Ficha
«(Continuado do n.º 10)
Deu-me vontade de rir com a resposta do garoto, mas fui-lhe sempre dizendo:
— Pois sim, traz tu pedras onde quiseres, mas vê se me deixas agora, porque tenho de trabalhar.
— Mas antes disso, diga-me o pai uma coisa. Não me poderia o pai arranjar lá para a escola da Nacional?
— Para quê?
— Ora para que havia de ser? Para aprender a arte! Creio que sempre se aprenderá melhor do que cá fora!
— Pois enganas-te redondamente.
— Ora essa!… Então os verdadeiros mestres não estão na Nacional.
— Isso é conforme quisermos ver as coisas. Também há por aí muita gente que sabe curar certas doenças às vezes melhor do que os médicos, mas como só estes é que estão autorizados a fazê-lo, por muito que saibam, nunca se lhes pode chamar médicos. O mesmo acontece com os mestres da Nacional. Se se fizesse um exame cá fora, embora fosse numa casa onde estivessem as sumidades da arte, ficava sem valor, porque só os da Nacional têm valor… para a entrada.

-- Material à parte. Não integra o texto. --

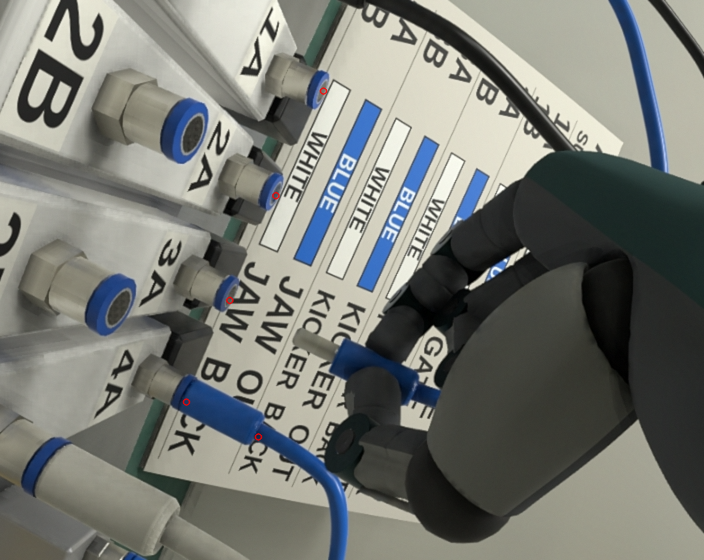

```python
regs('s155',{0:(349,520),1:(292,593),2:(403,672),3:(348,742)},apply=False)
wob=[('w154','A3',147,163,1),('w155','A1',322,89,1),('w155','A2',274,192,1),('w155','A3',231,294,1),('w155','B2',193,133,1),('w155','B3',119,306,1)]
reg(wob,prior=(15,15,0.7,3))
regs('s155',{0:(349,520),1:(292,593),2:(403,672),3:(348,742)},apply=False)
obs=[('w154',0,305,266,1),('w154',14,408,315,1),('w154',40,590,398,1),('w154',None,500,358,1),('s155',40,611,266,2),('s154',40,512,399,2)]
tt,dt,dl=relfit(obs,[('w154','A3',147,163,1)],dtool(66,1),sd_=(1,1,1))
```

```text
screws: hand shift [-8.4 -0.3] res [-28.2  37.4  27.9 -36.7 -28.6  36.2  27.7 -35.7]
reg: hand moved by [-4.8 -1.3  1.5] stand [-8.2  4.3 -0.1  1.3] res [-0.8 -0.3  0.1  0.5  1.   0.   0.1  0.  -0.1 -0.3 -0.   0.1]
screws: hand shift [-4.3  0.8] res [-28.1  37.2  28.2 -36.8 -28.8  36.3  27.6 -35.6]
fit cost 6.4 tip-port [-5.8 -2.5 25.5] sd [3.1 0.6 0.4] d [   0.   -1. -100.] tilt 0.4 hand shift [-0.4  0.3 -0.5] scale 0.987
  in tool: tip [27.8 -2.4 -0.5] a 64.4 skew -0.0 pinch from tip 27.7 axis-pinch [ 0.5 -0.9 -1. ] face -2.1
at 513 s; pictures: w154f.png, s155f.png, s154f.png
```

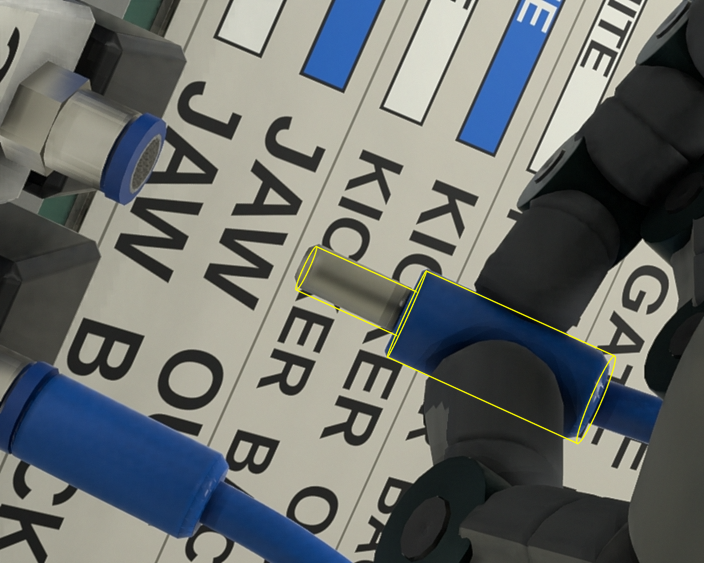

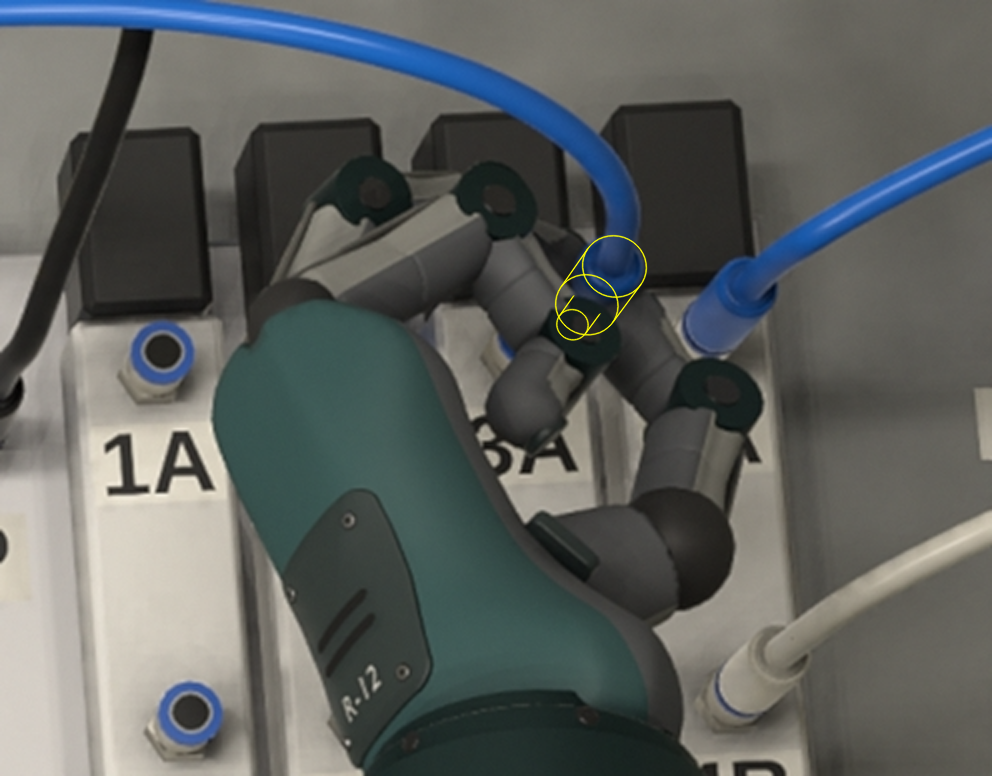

Acontece porém, muitas vezes, ou talvez dizendo melhor, esse exame não tem valor algum, porque o que sempre pega (e isto é que é sempre), são os pedidos, os empenhos, as cunhas, como se diz em calão tipográfico. Tu podes saber unicamente pôr letras em pé, seres muito estúpido, mas se arranjaras uma cunha boa, entras com certeza.
— Então se tiver mérito só?
— Ah!… Isso só… não serve!… O que se quer são cunhas… muitas cunhas…
— Mas para entrar para a escola também são precisas cunhas?
— Ah!… Para aí então não são só cunhas, é preciso ser pelo menos, pelo menos… bacharel!…
— Bacharel!? — exclamou o rapaz com os olhos quase a saltarem-lhe das órbitas, de espantado que ficou.
— Sim, homem! Então julgavas que era só o teu examesito de português e de francês, o suficiente para entrar para aprendiz de compositor?!… Estás enganado!… É necessário, pelo menos, saber bem francês, inglês, espanhol, italiano, alemão, grego, chinês, turco, russo; perceber de história pátria, história de Roma, história da Carochinha; desenhar como Gustave Dauré, pintar como Rubens, saber química, física, botânica, e depois disto tudo, ter cunhas…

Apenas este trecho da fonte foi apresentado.